As expected of a king, Sukuna cut the line causing everyone waiting to start cursing him in Spanish. They screamed things like “Metete a la fila, cabron!” (“Get in line, you bastard!”) or “¡Quitate, pendejo!” (“Get out of the way, asshole!”) Paying no attention to the rabble, they sat down at a white plastic Coca-Cola table that had an assortment of condiments, like salsa, salt and limes, in the middle. Sukuna snapped his fingers a couple of times to get the waitress attention quickly.
“Disculpe, pero debe respetar la fila.” (“Excuse me, but you must respect the line.”) The waitress asked him very angrily. To which Sukuna only answered leaving a bag full of gold coins on the table, leaving the waitress completely disconcerted but happy. 
“Le traeré una orden de carnitas de inmediato.” (“I'll bring you an order of carnitas right away.) The waitress changed her attitude with a big smile as she ran to the kitchen. 
Sukuna and Uraume were impressed to see the pot full of carnitas, a tower of corn tortillas and two little jars of pulque.* Uraume could see the fat dripping from the food and their mouth watered.

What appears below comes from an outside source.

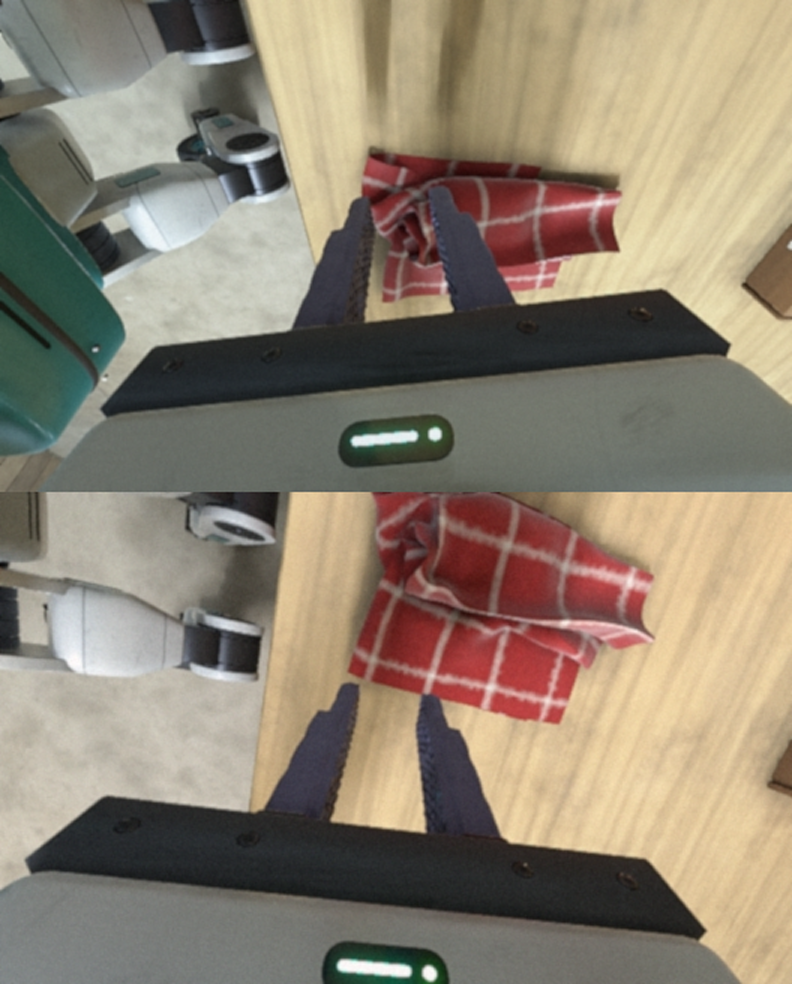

Sukuna didn't hesitate to make himself a taco and pour some of the reddest salsa in the assortment. Uraume warned him to try it first because they heard that Mexicans love spicy food, but the king ignored him thinking his taste buds would be fine. Big mistake. The king felt his mouth on fire at the first bite. His eyes began to water and his nose began to run, but he didn't crack. Sukuna swallowed the delicious fatty meat dipped in red sauce. He took a gulp of the pulque like a thirsty man in the middle of the desert. Uraume just ate their tacos with some green salsa with a calm mind having warned him. 
Night fell faster than they thought, but the rides in the plaza came to life. The center of town was filled with families walking among the rides, colored lights illuminated the streets, vendors shouted promotions at the top of their lungs, and the music of Los Angeles Azules blared from the speakers. Sukuna and Uraume had jumped on the mechanical game that seemed to attract the most people. The famous tagada, a spinning plate on which those entering had to hold on tightly without letting go, as the sudden movements made by the tagada caused people to jump or bounce off. The game began to spin as soon as the loudspeakers began to play Arremangala Arrempujala by Los Karkik's, a song that Sukuna completely hated within the first second. 
“Ay wey!” A man shouted next to Sukuna, who was slipping little by little due to the sudden movements. 
“I don't understand why people like this,” Sukuna commented to Uraume in boredom as they spun out of control. 
“¡Ya llegó La Monja!” (“The Nun is here!”) The boy, who was controlling the game, announced. 
To the surprise of the two foreigners, a man disguised as a possessed mummy entered the game and began to dance to the rhythm of the music, balancing perfectly, while the game continued to shake and spin vigorously. Sukuna and Uraume watched in bewilderment as the mummy did his sexiest dance moves in the middle of the tagada while the crowd clapped along to the rhythm of the song.
“I think that's why they like it,” Uraume commented without taking his eyes off her. 
“¡Es hora del amor!” (“It's time for love!”) The boy at the controls gave the excited announcement over the microphone. 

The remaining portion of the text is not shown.